普及が進む組込みバスマーケットの新しい動き
第3の組込み標準バスATCA、追加の規格相次ぐ



2005年後半に入り、組込みバスマーケットにおいて新たな動きが活発になってきている。今回は従来のVME/VME64xバスやCompactPCIバスに続く、第3の組込み標準バスのAdvancedTCA(略称=ATCA)バスの規格動向を中心にその追加規格の状況をリポートする。

マーケットの支持を受けるAdavancedTCA

次世代テレコムシステム向けバス・アーキテクチャとして策定されたPICMG3.0(規格名:AdvancedTCA、略称=ATCA)が実用段階に入ってきた。北米、欧州、日本を含むアジアパシフィック地域からATCA規格を採用した装置が本格的に市場に出荷されてくる。このようなATCA規格製品の追い風状況を受けOSC(Open Standard Chassis)市場が、およそ年2億ドル(2004年)の市場規模から2009年には年数十億ドル規模になると見込むという市場調査結果もある。

これは、経費削減が非常に強く要求されている通信サービス、データセンターやインターネットプロバイダが「経費削減のために標準規格品が有効」との認識が高まってきていることが最も大きな要因と考えられている。また、このような認識は、BRICsと呼ばれる新興工業国にも浸透しており、それら地域の通信インフラ環境の整備にもATCAを採用した装置の出荷が増えていることが大きな要因となっているようだ。

当面、ATCAを牽引するのは通信業界だが、医療、軍事・宇宙システム業界にもATCAが広がり、最大の組込みバス市場とされるエンタープライズ業界にも普及すると予測されている。
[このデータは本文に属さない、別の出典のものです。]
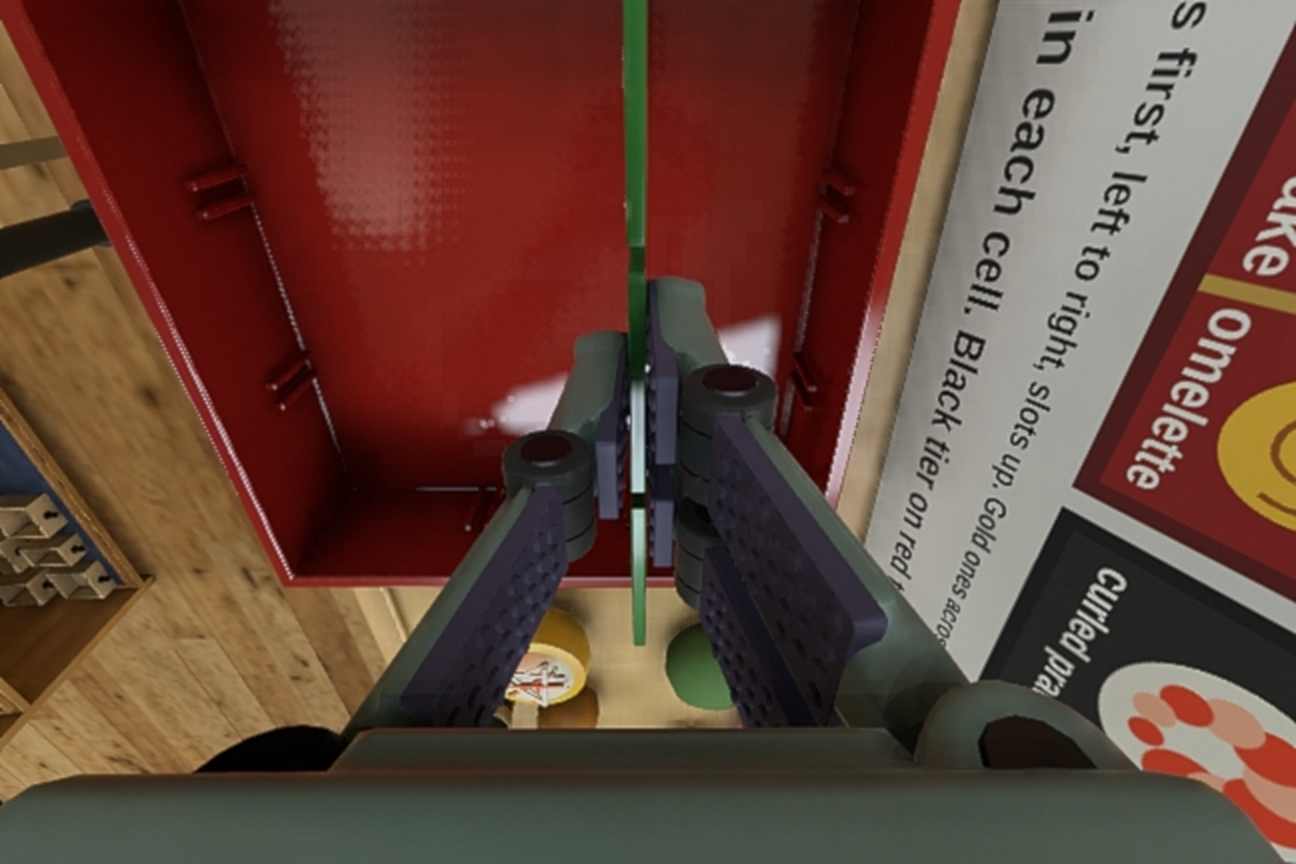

PICMGにおいても、これらの市場の状況と呼応するかのように、次から次へと新しい追加規格が検討され、一部は既に規格化もされている(表1参照)。


〔表1〕PICMG最新規格動向

次々発表されるAdavancedTCAの追加規格

コア規格のPICMG3.0と同時に発行された、データ転送の技術的規格であるPICMG3.1/3.2/3.3だけでなく、ハイエンドのPCに組込まれているPCI Expressと通信の組込み用にアドバンスド・スイッチング技術とを合わせたPICMG3.4を規格化し公開している。また、PICMG3.5としてRapidIOを、PICMG3.6としてセルスイッチングと新たなバックプレーンデータ転送規定を検討している。現行のCompactPCI規格上にATCAの電気的仕様を盛り込もうとするCompactTCAをPICMG2.50規格として検討中である。
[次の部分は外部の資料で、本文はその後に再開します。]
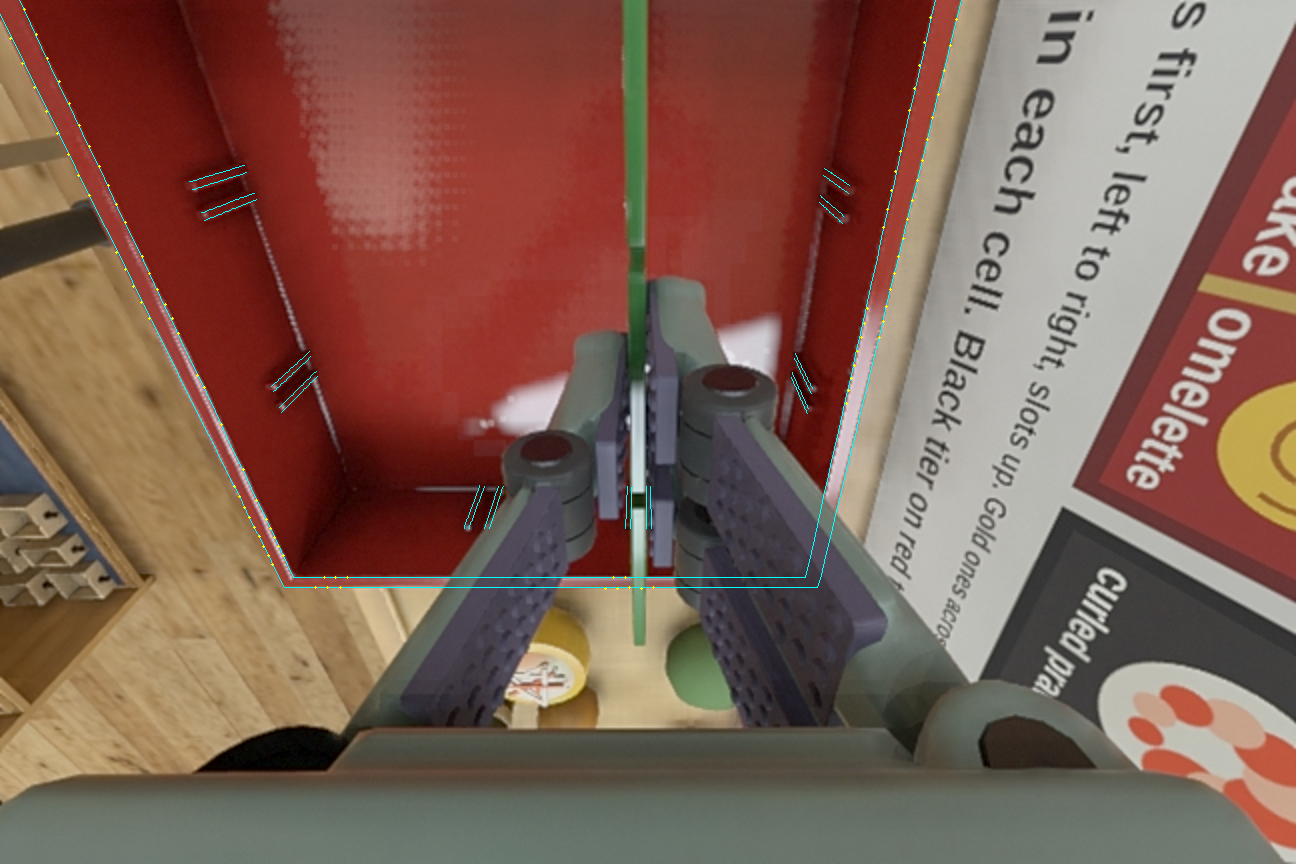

ATCAの8Uカード上に対しても、CompactPCIバスで使用されているPMCに相当するメザニンカードの規格としてAdvanced Mezzanine Card(略称AMC)を規格化済みである。これもバックプレーンデータ転送規定と同様にAMC.0がコア規格となり、追加規格としてAMC.1/.2/.3/.4が規定および検討中である。

AMC.1がPCI ExpressとAS(Advanced Switching)、AMC.2がイーサネット、AMC.3がストレージ、AMC.4がRapidIOをそれぞれAMC上で実現するための規格となっており、AMC.1については既に規格化済みである。加えて、そのメザニンカード自体を小型シャーシに入れて使うMicroTCAと呼ばれる規格も検討されており、システム構築側の選択肢がどんどん広がっている。

これら以外にもPICMGからはCompactPCIのメカニカル上でPCIエクスプレスを組込もうとする規格がPICMG_EXP.0として、また、PICMGパッシブマザーボードの規格としてCOM ExpressがPICMG_COM.0として既に規格化されており、順次商品化が始まるであろう。

※PICMGおよびCompactPCIの名称、PICMG、CompactPCIのロゴは、PCI Industrial Computers Manufacturers Groupの登録商標。
AdvancedTCAおよびATCAの名称、AdvancedTCA、ATCAのロゴは、PCI Industrial Computers Manufacturers Groupの商標。